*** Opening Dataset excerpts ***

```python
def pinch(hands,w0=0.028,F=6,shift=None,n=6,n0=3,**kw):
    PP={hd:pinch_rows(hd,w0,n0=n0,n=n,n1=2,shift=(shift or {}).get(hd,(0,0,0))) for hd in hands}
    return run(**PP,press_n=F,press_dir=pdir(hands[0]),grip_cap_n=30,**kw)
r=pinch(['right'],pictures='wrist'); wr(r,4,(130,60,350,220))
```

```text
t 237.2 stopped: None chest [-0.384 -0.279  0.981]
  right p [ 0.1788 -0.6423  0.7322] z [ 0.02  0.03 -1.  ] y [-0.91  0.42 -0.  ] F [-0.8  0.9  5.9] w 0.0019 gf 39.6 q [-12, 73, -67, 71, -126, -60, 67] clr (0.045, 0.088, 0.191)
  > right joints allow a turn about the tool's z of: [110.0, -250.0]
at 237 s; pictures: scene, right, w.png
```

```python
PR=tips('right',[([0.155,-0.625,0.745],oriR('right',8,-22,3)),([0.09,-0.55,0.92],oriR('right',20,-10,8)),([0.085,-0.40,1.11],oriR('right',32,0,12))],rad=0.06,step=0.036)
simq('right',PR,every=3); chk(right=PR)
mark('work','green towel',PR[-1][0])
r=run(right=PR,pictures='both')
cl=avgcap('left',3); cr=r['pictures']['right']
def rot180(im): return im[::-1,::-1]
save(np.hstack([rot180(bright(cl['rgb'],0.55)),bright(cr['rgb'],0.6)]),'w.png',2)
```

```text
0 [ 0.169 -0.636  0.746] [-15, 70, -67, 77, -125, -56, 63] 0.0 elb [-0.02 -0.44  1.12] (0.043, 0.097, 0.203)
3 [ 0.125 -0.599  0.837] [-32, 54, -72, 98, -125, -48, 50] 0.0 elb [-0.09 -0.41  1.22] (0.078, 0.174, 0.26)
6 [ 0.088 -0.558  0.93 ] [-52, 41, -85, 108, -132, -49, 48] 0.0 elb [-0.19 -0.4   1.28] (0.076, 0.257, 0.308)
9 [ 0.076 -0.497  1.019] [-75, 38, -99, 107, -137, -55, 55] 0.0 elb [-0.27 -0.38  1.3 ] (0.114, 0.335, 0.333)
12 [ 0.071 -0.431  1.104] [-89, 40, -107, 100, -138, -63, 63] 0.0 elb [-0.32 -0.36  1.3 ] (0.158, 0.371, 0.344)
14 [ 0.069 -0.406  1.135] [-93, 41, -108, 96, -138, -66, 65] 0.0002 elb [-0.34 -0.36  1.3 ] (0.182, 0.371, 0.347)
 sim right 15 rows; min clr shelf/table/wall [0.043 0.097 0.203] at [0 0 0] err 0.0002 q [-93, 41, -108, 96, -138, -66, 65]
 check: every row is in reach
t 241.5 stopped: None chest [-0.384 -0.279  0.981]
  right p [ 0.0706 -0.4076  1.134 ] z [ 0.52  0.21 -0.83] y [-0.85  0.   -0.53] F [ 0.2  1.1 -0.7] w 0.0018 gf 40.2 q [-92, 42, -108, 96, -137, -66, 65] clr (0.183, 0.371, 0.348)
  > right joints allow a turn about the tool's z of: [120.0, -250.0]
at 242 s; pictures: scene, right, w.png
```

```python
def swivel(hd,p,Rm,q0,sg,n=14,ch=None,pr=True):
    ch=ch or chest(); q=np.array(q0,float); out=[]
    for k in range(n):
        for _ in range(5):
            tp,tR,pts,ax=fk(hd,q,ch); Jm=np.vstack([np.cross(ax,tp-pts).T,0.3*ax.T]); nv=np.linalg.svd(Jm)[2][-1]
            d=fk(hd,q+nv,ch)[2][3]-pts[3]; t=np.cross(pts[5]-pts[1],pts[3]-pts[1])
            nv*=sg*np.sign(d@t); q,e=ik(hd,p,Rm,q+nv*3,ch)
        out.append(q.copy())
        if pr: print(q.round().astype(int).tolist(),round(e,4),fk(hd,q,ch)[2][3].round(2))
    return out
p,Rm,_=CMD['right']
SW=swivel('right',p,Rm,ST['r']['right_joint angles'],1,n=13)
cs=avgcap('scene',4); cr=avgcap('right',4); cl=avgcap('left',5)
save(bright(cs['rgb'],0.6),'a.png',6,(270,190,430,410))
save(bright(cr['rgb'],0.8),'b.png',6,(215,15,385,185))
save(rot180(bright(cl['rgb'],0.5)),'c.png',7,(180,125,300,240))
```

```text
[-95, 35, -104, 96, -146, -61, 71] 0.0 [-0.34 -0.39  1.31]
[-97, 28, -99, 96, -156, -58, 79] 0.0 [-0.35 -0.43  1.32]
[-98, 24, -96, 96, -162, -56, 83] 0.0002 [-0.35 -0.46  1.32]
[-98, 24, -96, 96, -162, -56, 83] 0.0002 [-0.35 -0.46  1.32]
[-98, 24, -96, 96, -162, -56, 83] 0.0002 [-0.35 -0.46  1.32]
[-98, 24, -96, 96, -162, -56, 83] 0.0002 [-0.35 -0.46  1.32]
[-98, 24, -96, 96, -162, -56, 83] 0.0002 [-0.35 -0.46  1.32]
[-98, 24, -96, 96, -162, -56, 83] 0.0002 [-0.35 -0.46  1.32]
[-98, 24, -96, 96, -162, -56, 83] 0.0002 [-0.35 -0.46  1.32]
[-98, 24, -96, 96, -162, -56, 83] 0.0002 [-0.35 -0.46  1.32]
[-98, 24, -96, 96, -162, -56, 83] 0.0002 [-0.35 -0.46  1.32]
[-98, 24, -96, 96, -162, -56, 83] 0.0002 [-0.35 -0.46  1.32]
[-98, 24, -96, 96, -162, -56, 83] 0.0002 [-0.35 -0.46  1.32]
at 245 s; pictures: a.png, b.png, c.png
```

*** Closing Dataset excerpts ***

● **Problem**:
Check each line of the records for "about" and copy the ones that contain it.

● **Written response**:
  > right joints allow a turn about the tool's z of: [110.0, -250.0]
  > right joints allow a turn about the tool's z of: [120.0, -250.0]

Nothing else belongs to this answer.